UNMAKING WAR, REMAKING MEN

UNMAKING WAR, REMAKING MEN
a book talk by author Kathleen Barry
Thursday, April 28, 7:30 p.m.
Capitola Book Cafe
Recommended by the Resource Center for Nonviolence
In Unmaking War, Remaking Men, Kathleen Barry explores soldiers’ experiences through a politics of empathy.   By revealing how men’s lives are made expendable for combat, she shows how military training drives them to kill without thinking and without remorse, only to suffer both trauma and loss of their own souls.  She turns to her politics of empathy to shed new light on the experiences of those who are invaded and occupied and shows how resistance rises among them.
And as for the state leaders and the generals who make war – – in 2001, a fateful year for the world, George W. Bush became President of the US; Ariel Sharon became Prime Minister of Israel; and Osama bin Laden became the de facto world terrorist leader. Analyzing their leadership and failure of empathy, Unmaking War, Remaking Men reveals a common psychopathology of those driven to ongoing war, first making enemies, then labeling them as terrorists or infidels.
Kathleen Barry asks: ‘What would it take to unmake war?’ She scrutinizes the demilitarized state of Costa Rica and compares its claims of peace with its high rate of violence against women. She then turns to the urgent problem of how might men remake themselves by unmaking masculinity. She offers models for a new masculinity drawing on the experiences of men who have resisted war and have in turn transformed their lives into a new kind of humanity; into a place where the value of being human counts.

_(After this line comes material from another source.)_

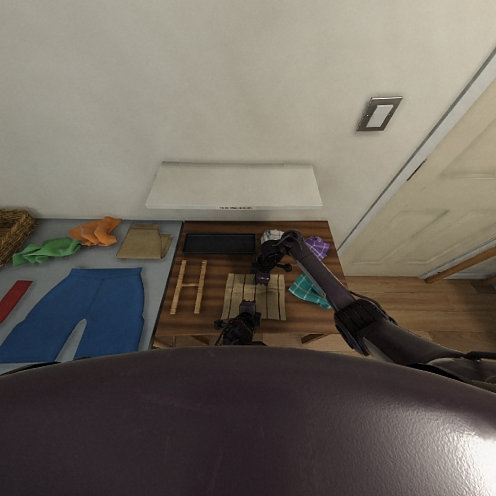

Kathleen Barry was a finalist in the Best Books 2010 in the Social Change Category sponsored by USA Book News. Visit her Web site at www.kathleenbarry.net.
Other books by Barry: Female Sexual Slavery, Prostitution of Sexuality, Susan B. Anthony: A Biography, Vietnam’s Women in Transition.

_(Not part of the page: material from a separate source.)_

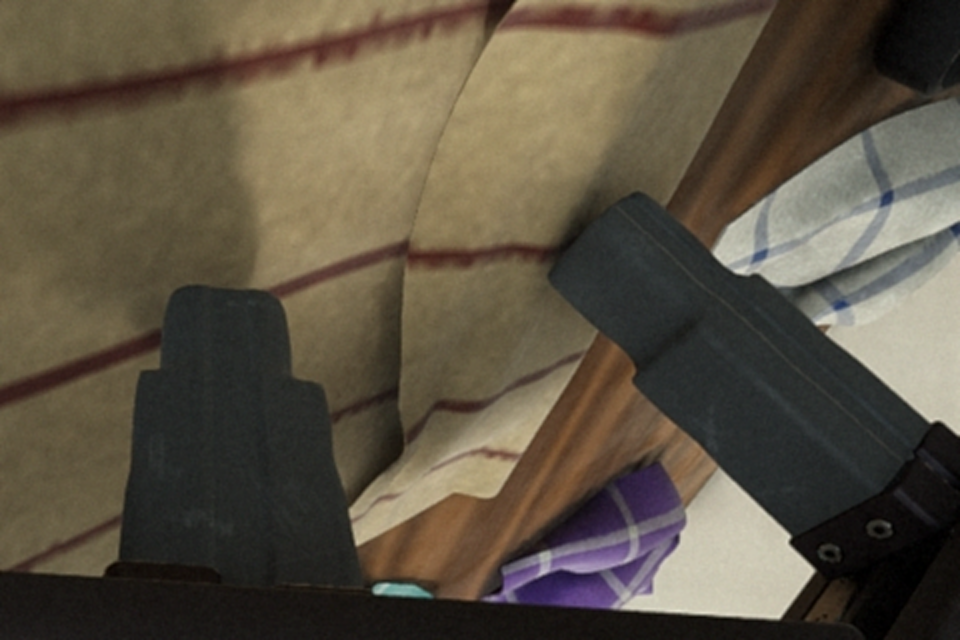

The text of the following articles by Barry are available on her Web site, www.kathleenbarry.net
“Feminist Human Rights Paradigm vs the Conning of Patriotism”
“How War Trounces Women’s Rights”
“Equally Expendable: Looking at Men and War Through a Feminist Paradigm”
Obama’s Afghanistan Decision
An Open Letter to Barney Frank
An Open Letter to Nancy Pelosi on Israel
Some Questions for “Feminists for Clinton”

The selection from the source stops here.